Valberto José
Jornalista, habilitado pelo curso de Comunicação Social da Universidade Regional do Nordeste (URNE), hoje UEPB. Colunista esportivo da Gazeta do Sertão e d’A Palavra, passou pelo Diário da Borborema e Jornal da Paraíba; foi comerciante do setor de carnes, fazendo uma pausa de 18 anos no jornalismo.
Parceria bilateral
Publicado em 6 de dezembro de 2023Mesa pra mim no salão do bar só com convidado especial, a exemplo do amigo Jurandy, que vem de São Paulo
Bem antes de ‘O Bodão Bar’ surgir na gastronomia campinense, vez por outra eu amenizava a secura etílica n’O Caveirão. Antes que ‘O Bodão’ se tornasse realidade repentina, o fundador já era meu fornecedor de carne de caprinos e ovinos. A abertura do bar especializado é que transformou a parceria unilateral numa bilateralidade aconchegante, embora logo logo o fornecimento fosse cortado, por força da mudança de ramo.
O ‘Caveirão’, bar e mercearia, foi pioneiro em instalação comercial na pequena e esquisita rua do chamado cemitério do Cruzeiro, a Otávio Amorim, após estágio anônimo na Almirante, quase em frente à casa de meus pais. Toinho Caveirão, o dono, cismou em vender o prédio e o ponto, e voltar de onde viera, a zona rural. Lico, magarefe e comerciante de criação, ofício que herdou do pai, adquiriu os dois.
Causou-me surpresa quando ele, ao fazer a entrega dos bodes abatidos que meu açougue venderia naquele final de semana, confirmasse que estava negociando a compra de toda estrutura de ‘O Caveirão’. Não me surpreendeu quando, meses depois, em mais uma entrega, confirmou que seria a última, e passou o fornecimento para Peba, seu cunhado.
Por mais paradoxal que pareça, a interrupção do fornecimento aumentou nossa parceria comercial, tornando-a bilateral. Lico passou a me comprar a mistura caseira da semana e alguns ingredientes para o bar. Toda segunda-feira, dia de folga do estabelecimento, chegava ele e sua Marizélia no nosso açougue, constituindo-se, na maioria das vezes, os primeiros clientes do dia.
Na quinta-feira, retribuía-lhes a visita, tomando as três doses de costume, tirando o gosto com pedaços de bode assado ou da linguiça feita da especialidade da casa; tinha que ter um pedaço do rim da carne guisada, escolhida com gentileza pela chef, quando eu mesmo não escolhia.

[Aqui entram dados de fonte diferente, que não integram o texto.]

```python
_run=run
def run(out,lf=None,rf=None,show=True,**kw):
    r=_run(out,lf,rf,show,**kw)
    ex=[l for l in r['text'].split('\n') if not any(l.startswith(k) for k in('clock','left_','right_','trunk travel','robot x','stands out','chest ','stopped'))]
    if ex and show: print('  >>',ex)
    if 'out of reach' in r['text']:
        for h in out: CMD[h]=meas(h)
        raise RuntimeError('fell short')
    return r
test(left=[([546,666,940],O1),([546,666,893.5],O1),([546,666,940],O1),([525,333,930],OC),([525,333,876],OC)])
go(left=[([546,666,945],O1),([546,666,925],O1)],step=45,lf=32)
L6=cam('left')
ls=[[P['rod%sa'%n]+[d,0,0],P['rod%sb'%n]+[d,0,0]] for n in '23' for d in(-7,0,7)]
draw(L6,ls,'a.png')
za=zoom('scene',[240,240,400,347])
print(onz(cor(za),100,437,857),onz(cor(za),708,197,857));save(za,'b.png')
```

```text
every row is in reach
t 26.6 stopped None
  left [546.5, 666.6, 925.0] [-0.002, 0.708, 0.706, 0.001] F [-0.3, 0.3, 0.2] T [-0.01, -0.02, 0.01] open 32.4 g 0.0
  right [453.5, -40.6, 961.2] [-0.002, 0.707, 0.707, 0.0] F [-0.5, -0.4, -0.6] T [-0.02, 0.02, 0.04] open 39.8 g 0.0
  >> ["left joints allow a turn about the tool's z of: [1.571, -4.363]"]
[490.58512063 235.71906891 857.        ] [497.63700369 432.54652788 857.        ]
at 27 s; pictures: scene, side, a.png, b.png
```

Isso mesmo! Ficava ziguezagueando entre a cozinha e a parte interna do balcão, servindo minhas doses, conversando com os funcionários e os donos, e até clientes conhecidos. Somente em companhia familiar ou de algum convidado especial em almoço é que nos serviam na mesa.
A liberdade que eu tinha lá, meu amigo Lico tinha cá. No meu comércio, um “bom dia” era chave de licença para que ele abrisse a porta de acesso interno e contornava o balcão. Ficávamos conversando, enquanto ele corria os vidros, abrindo o expositor, e escolhia a peça de carne que lhe agradasse, passando para o funcionário ou eu fatiá-la; às vezes até ele mesmo riscava as fatias.
No verão, Lico e Marizelia sempre acenavam com um convite para o desfrute de uns dias no “apê” familiar em Jacumã. Preso ao comércio diário, fomos algumas vezes e vivenciamos momentos agradáveis. Fomos parceiros e somos amigos. A parceria acabou quando, há quase cinco anos, resolvi fechar a loja.
Ainda este ano, o casal repassou o negócio para o genro, a quem devo uma visita. Se com Lico os clientes o chamavam de Bodão, com o genro, imagino, chegam e tascam um “bom dia, Bodinho”.